Те метались, выли, подбегали к тропе, бежали обратно. Звали нас за собой.

— Как мы ее спустим вниз?

— Я схожу за помощью, — ответил Павел, — а вы будете менять компрессы, надо хоть как–то ее охладить.

— Это будет слишком долго. Займет в лучшем случае день. У нее сердце может не выдержать. Давайте ее нести. Спальник вместо носилок. Вы возьмете запас воды, будем останавливаться, обтирать ее. На пол пути, если я сильно устану, вы сбегаете в село.

Кто там проводил эксперименты и говорил, что, мол, когда душа тело покидает, оно легче становится? Ерунда это. Душа человека вверх тянет, а Маша, у которой душа металась между телом и небесами, была тяжелой, как, как даже не знаю, с чем сравнить. Шли мы медленно, она хоть и худенькая, но по горной тропе, да спускать человека в спальнике… Я быстро поняла, что не справлюсь.

— Павел, стойте! Я не могу больше. — Я чувствовала себя виноватой, если бы я согласилась на его план! а так мы прошли совсем немного, силы у меня закончились, и ни вниз ни вверх я не смогла бы ее нести. — Если бы какую волокушу сделать, ее бы собаки смогли тянуть.

— Вы насмотрелись фильмов, Леночка, — Павел тяжело вздохнул. — Подождите. Собаки!

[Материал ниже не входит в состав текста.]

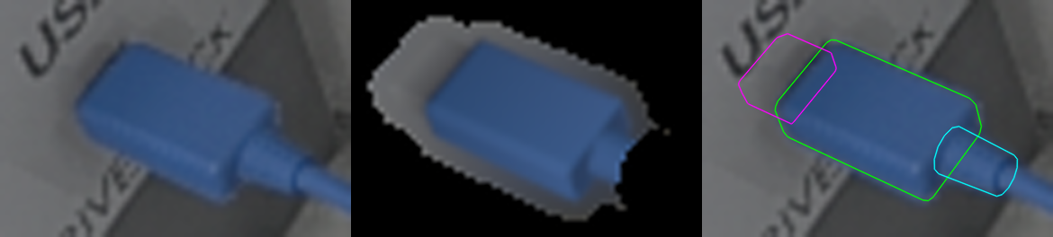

Они крутились возле нас, далеко не отбегали и продолжали выть. Павел устроил Машу поудобнее, достал рюкзак, порылся в нем, нашел листок бумаги и ручку и начал быстро писать. Потом вытащил из кармана какой–то ремешок и привязал собаке на шею вместе с запиской. Нагнулся и, глядя ей в глаза, сказал.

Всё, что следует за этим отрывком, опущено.